Preheat oven to 350 F. Line muffin pan with liners.
In a small bowl, whisk together flour, baking powder, baking soda and salt. Set aside.
In your mixer's bowl, whisk together sugar, oil, egg whites and lemonade concentrate. Alternately whisk in flour mixture and buttermilk, making three additions of flour mixture and two of buttermilk, beating until just smooth. Add just enough food coloring to turn the batter a light shade of pink.  I used about 6 drops, the batter always lightens up during the baking process.

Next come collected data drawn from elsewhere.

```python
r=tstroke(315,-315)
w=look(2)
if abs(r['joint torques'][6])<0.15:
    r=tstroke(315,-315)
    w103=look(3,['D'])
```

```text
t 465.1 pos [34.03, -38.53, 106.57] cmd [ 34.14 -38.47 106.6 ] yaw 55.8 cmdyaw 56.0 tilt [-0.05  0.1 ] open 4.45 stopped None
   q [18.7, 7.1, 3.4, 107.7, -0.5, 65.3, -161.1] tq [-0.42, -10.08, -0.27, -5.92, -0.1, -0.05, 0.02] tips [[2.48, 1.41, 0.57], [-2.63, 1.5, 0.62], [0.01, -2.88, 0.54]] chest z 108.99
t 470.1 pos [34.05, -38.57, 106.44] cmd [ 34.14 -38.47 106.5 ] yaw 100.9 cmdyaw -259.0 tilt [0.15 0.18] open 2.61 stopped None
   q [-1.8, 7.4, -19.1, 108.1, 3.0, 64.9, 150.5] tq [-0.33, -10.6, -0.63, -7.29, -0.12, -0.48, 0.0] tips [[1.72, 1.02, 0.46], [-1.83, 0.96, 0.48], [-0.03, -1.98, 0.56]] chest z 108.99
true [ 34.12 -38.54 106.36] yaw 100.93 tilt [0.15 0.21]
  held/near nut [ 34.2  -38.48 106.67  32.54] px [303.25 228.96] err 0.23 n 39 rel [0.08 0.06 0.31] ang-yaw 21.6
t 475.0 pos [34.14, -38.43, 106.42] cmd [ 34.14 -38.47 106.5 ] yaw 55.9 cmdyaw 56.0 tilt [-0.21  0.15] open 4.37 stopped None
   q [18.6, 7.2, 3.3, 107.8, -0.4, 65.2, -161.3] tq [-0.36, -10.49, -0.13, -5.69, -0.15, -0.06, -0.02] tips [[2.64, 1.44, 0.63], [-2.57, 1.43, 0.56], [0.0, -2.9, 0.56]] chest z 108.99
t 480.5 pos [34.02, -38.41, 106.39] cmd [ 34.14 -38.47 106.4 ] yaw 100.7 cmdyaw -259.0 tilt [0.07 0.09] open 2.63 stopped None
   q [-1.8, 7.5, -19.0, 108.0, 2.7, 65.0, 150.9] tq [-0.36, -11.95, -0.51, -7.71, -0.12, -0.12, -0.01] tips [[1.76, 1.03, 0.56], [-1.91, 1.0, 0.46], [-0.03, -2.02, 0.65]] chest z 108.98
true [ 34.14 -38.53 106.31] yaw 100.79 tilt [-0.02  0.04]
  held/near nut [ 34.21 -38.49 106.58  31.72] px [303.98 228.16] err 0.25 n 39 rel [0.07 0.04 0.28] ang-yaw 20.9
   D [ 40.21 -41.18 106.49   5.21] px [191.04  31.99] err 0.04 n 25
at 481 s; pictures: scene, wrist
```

Scoop batter into liners; fill three-fourths full. Bake in preheated oven for 16-18 minutes depending on your oven. Let cool in pan for several minutes and then remove cupcakes from the pan.  Allow to cool completely on rack. Remove from pan and let cool completely on rack. Top cooled cupcakes with frosting (see below).

Frosting

  • 2 1/2 sticks of unsalted butter
  • zest of 1 large lemon
  • 1 tbs. lemon juice
  • 3 1/3 powdered sugar
Whip butter with lemon zest on med-high for 5 minutes.  Periodically scraping down the side of your mixing bowl.  About halfway through the whipping I added the lemon juice.  Add more lemon juice after the powdered sugar has been added if it's not lemon-y enough for you.  Add the powdered sugar one cup at a time until combined.  After all the powdered sugar has been added, beat your frosting once again on med-high until you have the consistency you desire.